Fulmer returned to action in 2025, beginning the year with the Triple-A Worcester Red Sox. On April 13, 2025, Boston selected Fulmer's contract, adding him to their active roster. The following day he made his Red Sox debut, allowing 3 runs in 2 2/3 innings against the Tampa Bay Rays. Fulmer was designated for assignment by Boston on April 18. He elected free agency after clearing waivers on April 20.

===Chicago Cubs (second stint)===
On April 23, 2025, Fulmer signed a minor league contract with the Chicago Cubs. He was designated for assignment on June 26 to make room on the active roster for the returning Shota Imanaga. He cleared waivers and was sent outright to the Triple-A Iowa Cubs on June 29, but elected free agency the following day.

===Kansas City Royals===
On July 3, 2025, Fulmer signed a minor league contract with the Kansas City Royals. In 15 appearances for the Triple-A Omaha Storm Chasers, he struggled to an 0–1 record and 5.89 ERA with 18 strikeouts and three saves across 18 1/3 innings pitched. Fulmer was released by the Royals on August 16.

===Seattle Mariners===
On August 19, 2025, Fulmer signed a minor league contract with the Seattle Mariners. He made 12 appearances for the Triple-A Tacoma Rainiers, recording an 0.75 ERA with 18 strikeouts and one save over 12 innings of work. Fulmer elected free agency following the season on November 6.
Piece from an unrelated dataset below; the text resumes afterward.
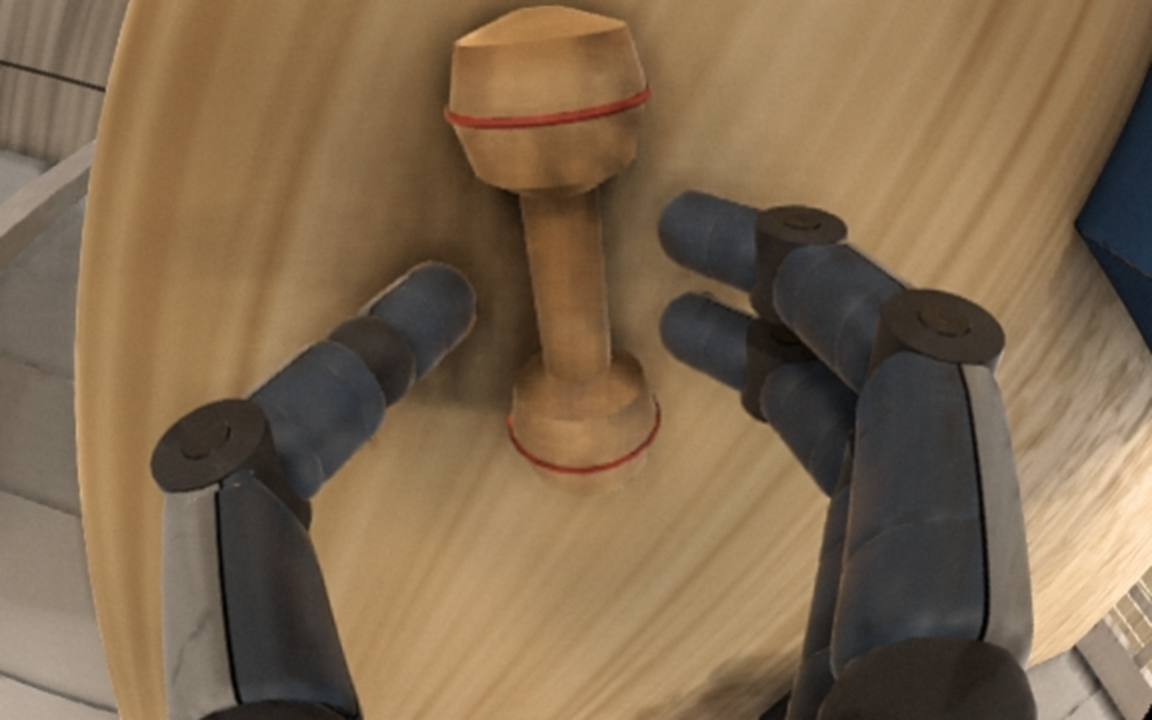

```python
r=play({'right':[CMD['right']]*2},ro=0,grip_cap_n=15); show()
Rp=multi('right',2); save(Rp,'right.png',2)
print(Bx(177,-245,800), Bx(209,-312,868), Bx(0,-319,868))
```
===San Francisco Giants===
On February 4, 2026, Fulmer signed a minor league contract with the San Francisco Giants. He made 37 appearances for the Triple–A Sacramento River Cats, compiling a 4–2 record and 2.98 ERA with 52 strikeouts and 10 saves across 42 1/3 innings pitched. Fulmer was released by the Giants on August 4.

===Los Angeles Angels===
On August 11, 2026, Fulmer signed a minor league contract with the Los Angeles Angels. After one scoreless relief appearance with the Triple-A Salt Lake Bees, the Angels selected Fulmer's contract to the 40-man roster and promoted him to the major leagues on August 15. He made three scoreless appearances for Los Angeles, recording four strikeouts over 3 2/3 innings pitched. Fulmer was designated for assignment by the Angels on August 23. On August 25, Fulmer cleared waivers and became a free agent.

===New York Yankees===
On August 26, 2026, Fulmer signed a major league contract with the New York Yankees.

==Pitching style==
Fulmer throws hard four-seam and two-seam fastballs that average 94–97 mph (topping out at 99 mph). His offspeed pitches include a slider in the 88–93 mph (topping out at 95 mph) range, and a changeup that averages 85–88 mph (topping out at 91 mph). After struggling to a 6.52 ERA in his first four major league starts, Fulmer made an effort to throw more changeups. It became a very effective pitch for the rest of the 2016 season, with opponents hitting the pitch at only a .167 clip. In 2017, he started to throw a knuckle curve, averaging 77–80 MPH, which he had formerly thrown in high school. In 2021, Fulmer began adding velocity to his slider, throwing it at an average of 91 MPH.

==Personal life==
Fulmer married girlfriend Kelsey Miles in January 2016. He works as a plumber's assistant during the offseason.